Tytuł oryginału: Ведьма-хранительница
Tom: 1
Pierwszy tom drugiej części (po "Zawód: wiedźma") przygód Wolhy. Ostatnie egzaminy w szkole zdane, przyjaźń z wampirzym władcą w pełnym rozkwicie, pierwsza praca, za którą wiele koleżanek dałoby się pociąć... Czego więcej może chcieć od życia młoda wiedźma z jeszcze ciepłym dyplomem? Okazuje się, że znalazłoby się ładnych parę rzeczy. Na przykład, żeby wiedzieć, co jest grane, i rozumieć liczne aluzje.
Tak naprawdę, to problemów dziewczynie nie brakuje. I robią się coraz poważniejsze. Nie chcę rzucać spoilerami, więc ograniczę się do uwagi, że zbójcy nastający na życie Wolhy to tylko drobny i przejściowy kłopot. Na szczęście chętni do pomocy przyjaciele też występują w dostatecznej liczbie. A z wypróbowanymi druhami to można cały świat zwojować.
Chyba najciekawszym socjologicznie elementem jest to, że protagonistka nie ma nic do gadania w kwestii pierwszej pracy. Dyrektor szkoły zaopiniował, wysunął kandydaturę, podpisał umowę... A za odstąpienie spore kary finansowe. Brzmi jak niewolnictwo, a traktowane jest jak nieistotny margines, drobna niedogodność, zresztą sprytnie ominięta. Co to mówi o traktowaniu człowieka (nawet można powiedzieć, że świetnie wykształconego naukowca) u naszych wschodnich sąsiadów?
Z literackich chwytów z kolei bardzo mi się spodobało wprowadzenie Orsany. Wojowniczka jak wojowniczka, ale żeby pokazać, że pochodzi z innej krainy Autorka wkłada postaci w usta garść wypowiedzi po ukraińsku (przynajmniej tak mi się wydaje).
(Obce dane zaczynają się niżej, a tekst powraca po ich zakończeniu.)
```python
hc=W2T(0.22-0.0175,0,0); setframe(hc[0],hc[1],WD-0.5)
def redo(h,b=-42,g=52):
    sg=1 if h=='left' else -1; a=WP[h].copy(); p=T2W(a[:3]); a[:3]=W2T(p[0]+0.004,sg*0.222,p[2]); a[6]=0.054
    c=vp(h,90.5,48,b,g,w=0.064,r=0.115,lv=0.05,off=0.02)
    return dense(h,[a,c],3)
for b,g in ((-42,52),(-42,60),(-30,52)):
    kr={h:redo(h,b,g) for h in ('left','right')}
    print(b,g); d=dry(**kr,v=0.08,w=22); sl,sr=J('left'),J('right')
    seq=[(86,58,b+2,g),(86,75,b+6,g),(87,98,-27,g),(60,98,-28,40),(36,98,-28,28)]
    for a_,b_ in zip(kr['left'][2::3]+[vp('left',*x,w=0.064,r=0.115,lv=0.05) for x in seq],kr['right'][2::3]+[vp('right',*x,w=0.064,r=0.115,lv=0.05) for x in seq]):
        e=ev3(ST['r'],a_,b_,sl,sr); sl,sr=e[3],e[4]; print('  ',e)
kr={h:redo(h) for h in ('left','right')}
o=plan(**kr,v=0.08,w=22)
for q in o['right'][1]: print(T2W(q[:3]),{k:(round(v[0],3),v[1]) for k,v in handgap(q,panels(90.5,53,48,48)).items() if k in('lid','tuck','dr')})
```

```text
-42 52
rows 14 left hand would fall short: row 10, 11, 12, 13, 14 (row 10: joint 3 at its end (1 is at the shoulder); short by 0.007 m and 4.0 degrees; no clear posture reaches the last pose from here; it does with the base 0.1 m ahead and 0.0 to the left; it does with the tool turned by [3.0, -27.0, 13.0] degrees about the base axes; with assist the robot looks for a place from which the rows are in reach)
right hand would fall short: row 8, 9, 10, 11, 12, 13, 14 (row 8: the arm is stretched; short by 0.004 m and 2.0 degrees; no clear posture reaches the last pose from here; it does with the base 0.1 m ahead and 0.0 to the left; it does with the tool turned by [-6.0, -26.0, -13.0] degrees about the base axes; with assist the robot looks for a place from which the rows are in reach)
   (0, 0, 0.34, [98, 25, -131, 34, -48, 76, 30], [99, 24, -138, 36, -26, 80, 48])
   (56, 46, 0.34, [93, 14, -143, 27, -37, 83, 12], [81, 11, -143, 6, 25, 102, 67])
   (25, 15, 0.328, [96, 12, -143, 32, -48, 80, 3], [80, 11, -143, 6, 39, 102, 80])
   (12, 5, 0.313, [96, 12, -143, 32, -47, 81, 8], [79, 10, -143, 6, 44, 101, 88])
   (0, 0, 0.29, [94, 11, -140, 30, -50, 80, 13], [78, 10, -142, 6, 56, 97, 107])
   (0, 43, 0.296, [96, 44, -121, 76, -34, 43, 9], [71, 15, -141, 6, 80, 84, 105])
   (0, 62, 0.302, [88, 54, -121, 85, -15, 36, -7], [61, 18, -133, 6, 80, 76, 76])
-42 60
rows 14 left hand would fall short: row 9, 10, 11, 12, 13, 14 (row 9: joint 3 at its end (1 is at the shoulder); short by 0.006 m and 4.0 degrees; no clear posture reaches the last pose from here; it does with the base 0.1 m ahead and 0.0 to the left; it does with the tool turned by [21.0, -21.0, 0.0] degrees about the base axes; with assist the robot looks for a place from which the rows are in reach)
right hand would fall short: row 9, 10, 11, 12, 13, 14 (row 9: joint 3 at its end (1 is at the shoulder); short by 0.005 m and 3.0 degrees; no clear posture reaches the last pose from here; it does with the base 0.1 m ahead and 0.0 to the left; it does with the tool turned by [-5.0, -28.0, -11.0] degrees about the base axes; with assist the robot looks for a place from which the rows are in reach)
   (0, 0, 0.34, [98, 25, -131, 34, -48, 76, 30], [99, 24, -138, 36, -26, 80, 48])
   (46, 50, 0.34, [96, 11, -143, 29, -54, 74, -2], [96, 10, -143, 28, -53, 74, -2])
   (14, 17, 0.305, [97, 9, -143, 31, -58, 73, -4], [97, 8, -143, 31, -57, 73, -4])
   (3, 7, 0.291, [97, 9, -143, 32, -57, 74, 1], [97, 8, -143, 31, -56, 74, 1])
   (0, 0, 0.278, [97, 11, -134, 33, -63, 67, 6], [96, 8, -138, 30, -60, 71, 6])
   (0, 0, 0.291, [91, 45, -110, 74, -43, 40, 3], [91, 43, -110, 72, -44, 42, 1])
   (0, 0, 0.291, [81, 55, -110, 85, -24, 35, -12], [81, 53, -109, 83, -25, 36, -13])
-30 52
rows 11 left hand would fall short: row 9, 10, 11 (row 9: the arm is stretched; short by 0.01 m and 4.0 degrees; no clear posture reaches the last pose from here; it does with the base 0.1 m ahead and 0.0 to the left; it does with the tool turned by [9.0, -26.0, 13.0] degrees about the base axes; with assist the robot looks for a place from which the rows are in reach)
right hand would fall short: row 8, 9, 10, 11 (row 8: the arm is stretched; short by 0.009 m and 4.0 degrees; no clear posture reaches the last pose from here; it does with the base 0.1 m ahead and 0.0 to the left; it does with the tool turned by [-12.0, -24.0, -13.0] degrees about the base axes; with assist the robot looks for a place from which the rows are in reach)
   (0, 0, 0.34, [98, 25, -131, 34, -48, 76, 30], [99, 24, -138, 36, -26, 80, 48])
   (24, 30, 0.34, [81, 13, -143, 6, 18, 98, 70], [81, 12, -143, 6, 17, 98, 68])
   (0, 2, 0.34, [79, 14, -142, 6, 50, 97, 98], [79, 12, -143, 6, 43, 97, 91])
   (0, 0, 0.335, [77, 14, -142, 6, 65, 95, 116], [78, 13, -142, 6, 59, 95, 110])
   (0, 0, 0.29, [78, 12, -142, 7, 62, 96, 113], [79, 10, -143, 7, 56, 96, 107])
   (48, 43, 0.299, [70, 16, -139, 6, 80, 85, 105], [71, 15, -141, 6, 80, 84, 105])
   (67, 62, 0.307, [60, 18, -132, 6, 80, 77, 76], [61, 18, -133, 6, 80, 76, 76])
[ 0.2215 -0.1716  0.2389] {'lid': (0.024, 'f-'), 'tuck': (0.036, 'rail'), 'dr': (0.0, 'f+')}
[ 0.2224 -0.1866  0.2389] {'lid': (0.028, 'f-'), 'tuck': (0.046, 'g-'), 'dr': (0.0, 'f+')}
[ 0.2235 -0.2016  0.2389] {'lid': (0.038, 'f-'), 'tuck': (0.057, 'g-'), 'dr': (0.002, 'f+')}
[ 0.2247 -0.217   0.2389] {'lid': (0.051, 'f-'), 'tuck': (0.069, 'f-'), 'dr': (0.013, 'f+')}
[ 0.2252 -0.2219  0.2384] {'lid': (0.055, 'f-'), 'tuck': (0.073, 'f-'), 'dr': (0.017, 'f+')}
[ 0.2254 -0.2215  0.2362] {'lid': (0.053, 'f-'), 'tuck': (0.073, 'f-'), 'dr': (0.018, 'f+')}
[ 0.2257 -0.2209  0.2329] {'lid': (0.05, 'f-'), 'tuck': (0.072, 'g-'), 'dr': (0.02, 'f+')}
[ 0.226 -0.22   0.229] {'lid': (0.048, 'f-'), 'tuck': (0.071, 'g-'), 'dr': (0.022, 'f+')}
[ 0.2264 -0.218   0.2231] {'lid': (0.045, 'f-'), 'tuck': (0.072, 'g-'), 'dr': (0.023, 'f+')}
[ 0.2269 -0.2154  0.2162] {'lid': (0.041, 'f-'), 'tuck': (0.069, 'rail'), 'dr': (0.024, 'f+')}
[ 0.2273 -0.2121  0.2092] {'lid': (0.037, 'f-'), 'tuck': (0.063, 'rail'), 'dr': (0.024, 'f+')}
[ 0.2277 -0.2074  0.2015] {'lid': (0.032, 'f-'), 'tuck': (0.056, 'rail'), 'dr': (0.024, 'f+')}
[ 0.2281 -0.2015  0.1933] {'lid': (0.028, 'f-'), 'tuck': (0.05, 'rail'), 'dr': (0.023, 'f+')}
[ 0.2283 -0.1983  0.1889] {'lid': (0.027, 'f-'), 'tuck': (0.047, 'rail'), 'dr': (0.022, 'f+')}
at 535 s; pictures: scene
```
Bez problemu można zrozumieć, co mówi, bo język podobny do naszego (a może to tłumaczka tak się postarała i w oryginale było coś innego?), lecz od razu widać, że obcy.
To tylko pierwszy tom drugiej części cyklu, więc fabuła nie została doprowadzona do końca — zostajemy z początkiem wyjaśnień (coś tam już się wyklarowało, wreszcie wiadomo, co trzeba zrobić) i z cliffhangerem.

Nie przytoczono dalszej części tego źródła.